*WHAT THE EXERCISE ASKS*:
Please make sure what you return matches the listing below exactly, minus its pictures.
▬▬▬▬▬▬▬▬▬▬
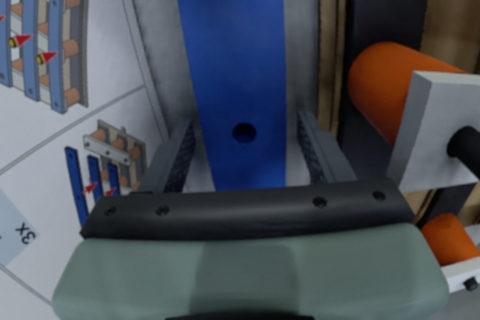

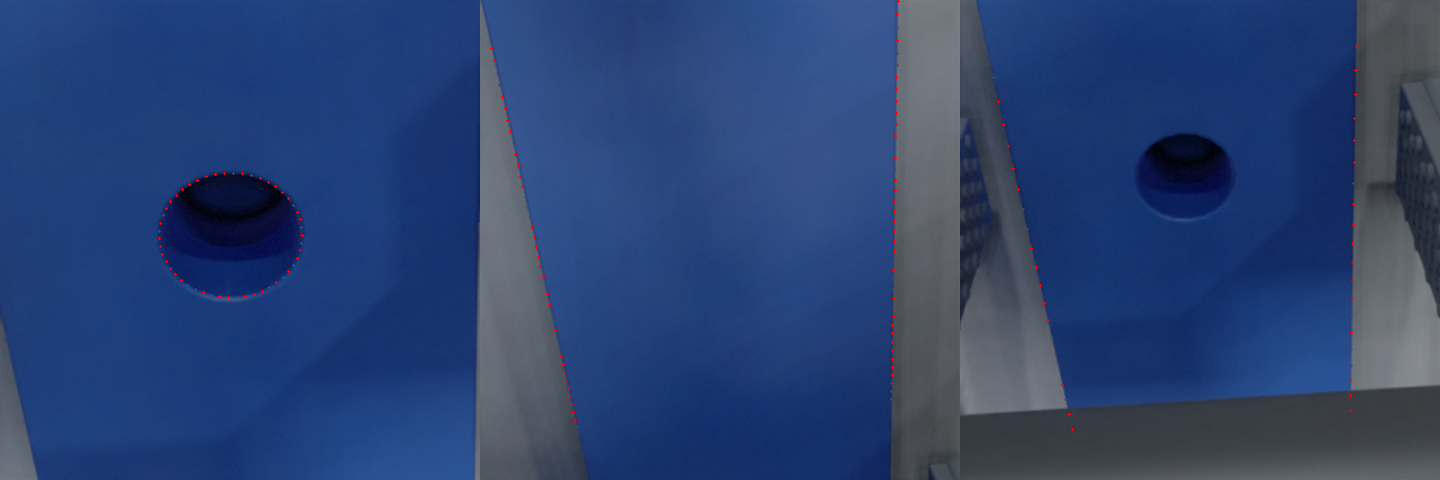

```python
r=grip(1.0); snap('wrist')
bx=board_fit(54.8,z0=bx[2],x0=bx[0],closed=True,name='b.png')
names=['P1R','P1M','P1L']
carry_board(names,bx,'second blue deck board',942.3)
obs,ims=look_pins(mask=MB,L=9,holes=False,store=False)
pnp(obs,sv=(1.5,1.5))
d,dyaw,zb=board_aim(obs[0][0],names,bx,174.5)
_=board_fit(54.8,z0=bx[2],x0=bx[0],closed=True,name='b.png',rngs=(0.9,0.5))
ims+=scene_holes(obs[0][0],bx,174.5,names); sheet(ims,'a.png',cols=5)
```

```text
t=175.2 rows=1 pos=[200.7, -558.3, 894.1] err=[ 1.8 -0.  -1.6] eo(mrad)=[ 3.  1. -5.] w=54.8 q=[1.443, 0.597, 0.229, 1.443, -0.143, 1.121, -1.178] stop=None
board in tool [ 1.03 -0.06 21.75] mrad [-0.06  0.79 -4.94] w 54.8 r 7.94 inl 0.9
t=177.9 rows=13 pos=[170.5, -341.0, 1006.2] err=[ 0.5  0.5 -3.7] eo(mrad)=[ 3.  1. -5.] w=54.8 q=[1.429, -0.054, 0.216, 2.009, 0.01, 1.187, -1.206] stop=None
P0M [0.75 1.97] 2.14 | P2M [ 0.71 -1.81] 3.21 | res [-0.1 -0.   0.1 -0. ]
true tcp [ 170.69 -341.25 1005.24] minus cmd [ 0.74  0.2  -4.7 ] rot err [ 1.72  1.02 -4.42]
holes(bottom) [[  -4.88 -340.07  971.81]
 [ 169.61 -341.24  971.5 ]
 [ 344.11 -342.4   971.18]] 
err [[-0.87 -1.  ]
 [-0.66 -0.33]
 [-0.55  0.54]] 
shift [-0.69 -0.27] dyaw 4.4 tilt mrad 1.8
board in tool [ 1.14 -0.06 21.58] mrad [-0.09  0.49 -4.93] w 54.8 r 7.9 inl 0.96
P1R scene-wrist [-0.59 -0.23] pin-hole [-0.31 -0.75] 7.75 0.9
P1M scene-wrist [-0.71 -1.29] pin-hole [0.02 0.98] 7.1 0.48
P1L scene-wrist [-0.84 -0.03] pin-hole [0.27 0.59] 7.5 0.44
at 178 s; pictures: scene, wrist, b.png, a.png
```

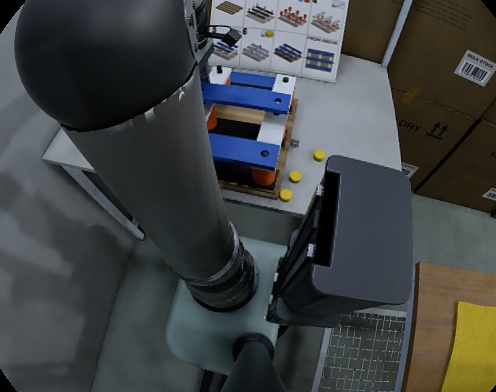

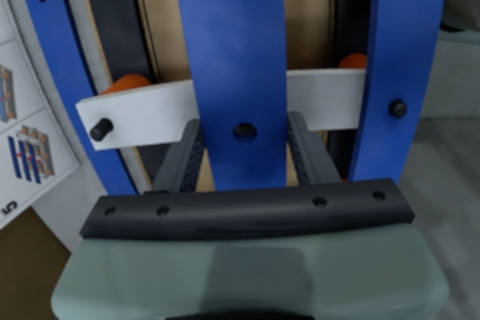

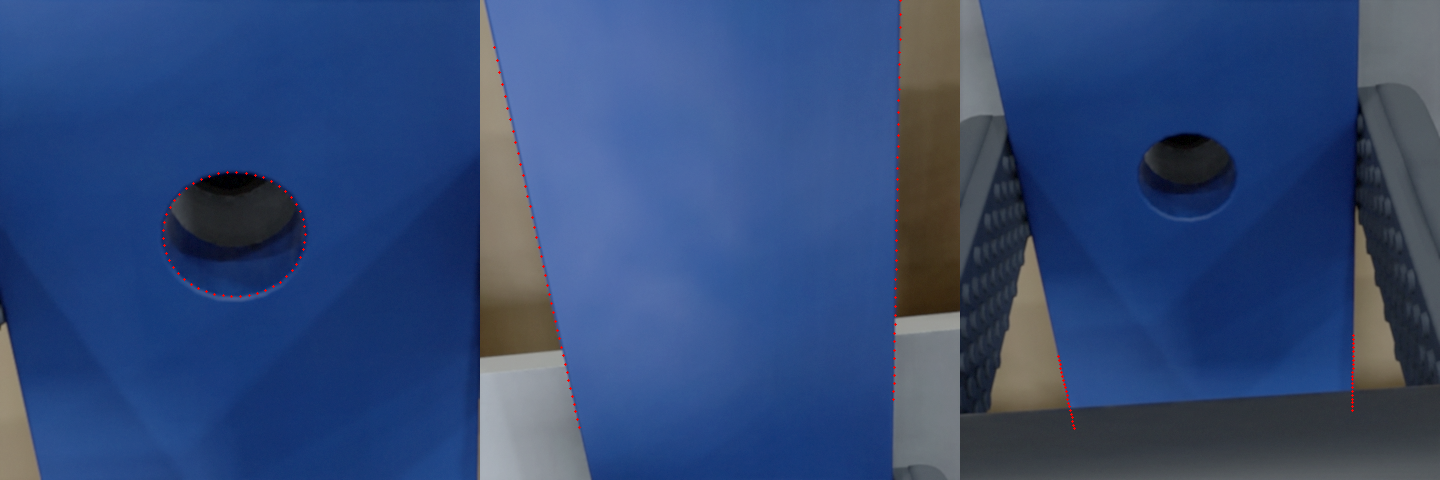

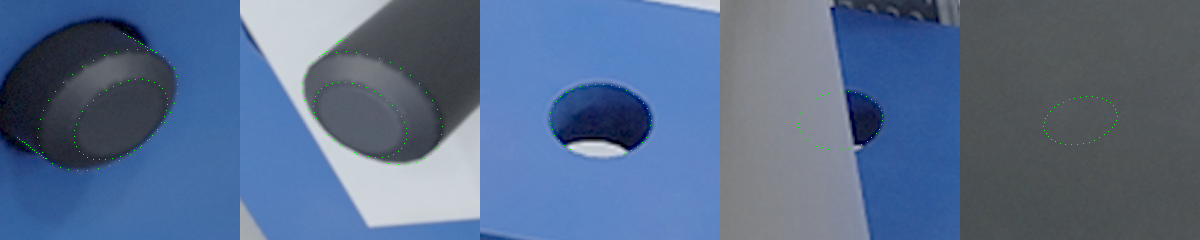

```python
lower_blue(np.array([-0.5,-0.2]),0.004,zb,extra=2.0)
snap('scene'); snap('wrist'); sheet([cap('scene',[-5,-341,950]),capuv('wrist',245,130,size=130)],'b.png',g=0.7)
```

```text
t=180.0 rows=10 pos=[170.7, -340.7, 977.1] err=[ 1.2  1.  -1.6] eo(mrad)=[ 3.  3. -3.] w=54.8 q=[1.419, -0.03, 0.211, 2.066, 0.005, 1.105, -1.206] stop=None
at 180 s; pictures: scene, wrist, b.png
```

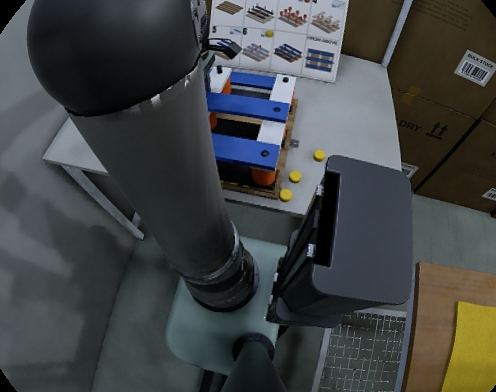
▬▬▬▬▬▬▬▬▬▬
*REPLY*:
```python
r=grip(1.0); snap('wrist')
bx=board_fit(54.8,z0=bx[2],x0=bx[0],closed=True,name='b.png')
names=['P1R','P1M','P1L']
carry_board(names,bx,'second blue deck board',942.3)
obs,ims=look_pins(mask=MB,L=9,holes=False,store=False)
pnp(obs,sv=(1.5,1.5))
d,dyaw,zb=board_aim(obs[0][0],names,bx,174.5)
_=board_fit(54.8,z0=bx[2],x0=bx[0],closed=True,name='b.png',rngs=(0.9,0.5))
ims+=scene_holes(obs[0][0],bx,174.5,names); sheet(ims,'a.png',cols=5)
```

```text
t=175.2 rows=1 pos=[200.7, -558.3, 894.1] err=[ 1.8 -0.  -1.6] eo(mrad)=[ 3.  1. -5.] w=54.8 q=[1.443, 0.597, 0.229, 1.443, -0.143, 1.121, -1.178] stop=None
board in tool [ 1.03 -0.06 21.75] mrad [-0.06  0.79 -4.94] w 54.8 r 7.94 inl 0.9
t=177.9 rows=13 pos=[170.5, -341.0, 1006.2] err=[ 0.5  0.5 -3.7] eo(mrad)=[ 3.  1. -5.] w=54.8 q=[1.429, -0.054, 0.216, 2.009, 0.01, 1.187, -1.206] stop=None
P0M [0.75 1.97] 2.14 | P2M [ 0.71 -1.81] 3.21 | res [-0.1 -0.   0.1 -0. ]
true tcp [ 170.69 -341.25 1005.24] minus cmd [ 0.74  0.2  -4.7 ] rot err [ 1.72  1.02 -4.42]
holes(bottom) [[  -4.88 -340.07  971.81]
 [ 169.61 -341.24  971.5 ]
 [ 344.11 -342.4   971.18]] 
err [[-0.87 -1.  ]
 [-0.66 -0.33]
 [-0.55  0.54]] 
shift [-0.69 -0.27] dyaw 4.4 tilt mrad 1.8
board in tool [ 1.14 -0.06 21.58] mrad [-0.09  0.49 -4.93] w 54.8 r 7.9 inl 0.96
P1R scene-wrist [-0.59 -0.23] pin-hole [-0.31 -0.75] 7.75 0.9
P1M scene-wrist [-0.71 -1.29] pin-hole [0.02 0.98] 7.1 0.48
P1L scene-wrist [-0.84 -0.03] pin-hole [0.27 0.59] 7.5 0.44
at 178 s; pictures: scene, wrist, b.png, a.png
```





```python
lower_blue(np.array([-0.5,-0.2]),0.004,zb,extra=2.0)
snap('scene'); snap('wrist'); sheet([cap('scene',[-5,-341,950]),capuv('wrist',245,130,size=130)],'b.png',g=0.7)
```

```text
t=180.0 rows=10 pos=[170.7, -340.7, 977.1] err=[ 1.2  1.  -1.6] eo(mrad)=[ 3.  3. -3.] w=54.8 q=[1.419, -0.03, 0.211, 2.066, 0.005, 1.105, -1.206] stop=None
at 180 s; pictures: scene, wrist, b.png
```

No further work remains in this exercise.